Baudrillard, J. (1994) Simulacra and Simulation. Translated by S.F. Glaser. Ann Arbor: University of Michigan Press.
Massumi, B. (2002) Parables for the Virtual: Movement, Affect, Sensation. Durham, NC: Duke University Press.
Rorty, R. (ed.) (1967) The Linguistic Turn: Essays in Philosophical Method. Chicago: University of Chicago Press.










Excellent as always Alex
Thank you for sharing your thoughts on the discussion of "the infrastructural turn" both intellectually rich and highly relevant to contemporary education. Your argument that many of the challenges faced by young people are often interpreted through familiar lenses of wellbeing, motivation, or economic pressure, while the deeper issue lies in the reorganisation of agency, attachment, and human becoming, is particularly compelling.
What resonated with me most was your idea of “infrastructures of the self.”

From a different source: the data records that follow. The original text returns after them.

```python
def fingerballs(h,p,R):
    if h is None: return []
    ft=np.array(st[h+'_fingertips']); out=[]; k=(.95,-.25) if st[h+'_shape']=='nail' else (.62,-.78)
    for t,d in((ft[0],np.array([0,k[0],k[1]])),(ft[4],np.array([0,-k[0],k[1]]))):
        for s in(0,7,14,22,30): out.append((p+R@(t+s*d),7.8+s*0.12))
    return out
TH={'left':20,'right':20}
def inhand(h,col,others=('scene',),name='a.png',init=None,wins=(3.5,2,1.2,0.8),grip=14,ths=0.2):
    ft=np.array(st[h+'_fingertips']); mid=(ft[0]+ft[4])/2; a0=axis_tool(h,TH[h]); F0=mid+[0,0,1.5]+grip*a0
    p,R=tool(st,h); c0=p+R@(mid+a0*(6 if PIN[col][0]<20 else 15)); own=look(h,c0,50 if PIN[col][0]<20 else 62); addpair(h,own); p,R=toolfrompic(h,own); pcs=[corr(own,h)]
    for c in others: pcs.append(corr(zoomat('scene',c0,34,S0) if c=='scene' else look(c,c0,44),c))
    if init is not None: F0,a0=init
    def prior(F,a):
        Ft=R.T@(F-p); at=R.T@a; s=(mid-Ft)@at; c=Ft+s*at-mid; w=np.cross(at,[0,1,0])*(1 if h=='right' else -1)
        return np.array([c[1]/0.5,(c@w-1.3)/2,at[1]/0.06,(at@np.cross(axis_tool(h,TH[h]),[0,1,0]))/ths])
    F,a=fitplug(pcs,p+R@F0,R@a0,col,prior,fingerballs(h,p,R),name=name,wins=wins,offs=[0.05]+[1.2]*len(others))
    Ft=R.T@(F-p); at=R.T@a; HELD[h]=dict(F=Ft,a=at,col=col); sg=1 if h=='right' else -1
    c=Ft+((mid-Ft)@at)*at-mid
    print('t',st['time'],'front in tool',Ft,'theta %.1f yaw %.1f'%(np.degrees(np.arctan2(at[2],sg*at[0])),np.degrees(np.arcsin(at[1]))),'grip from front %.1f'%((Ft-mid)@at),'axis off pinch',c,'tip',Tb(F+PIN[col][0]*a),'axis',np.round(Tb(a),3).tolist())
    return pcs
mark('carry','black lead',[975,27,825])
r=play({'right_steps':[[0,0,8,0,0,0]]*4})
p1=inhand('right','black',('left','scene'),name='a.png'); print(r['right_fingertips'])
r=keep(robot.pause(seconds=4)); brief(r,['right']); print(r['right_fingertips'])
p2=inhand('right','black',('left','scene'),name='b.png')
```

From a counselling and teaching perspective, this concept speaks powerfully to the ways digital systems, AI, and algorithmic environments may be shaping students’ identity formation, emotional life, relational experience, and sense of autonomy.
It also raises an important question for educational leadership: how might schools and universities respond ethically and pedagogically to these emerging infrastructural realities, so that technology supports rather than weaken human development, presence, and belonging?
I would be very interested to hear how you see this framework informing future educational practice and research.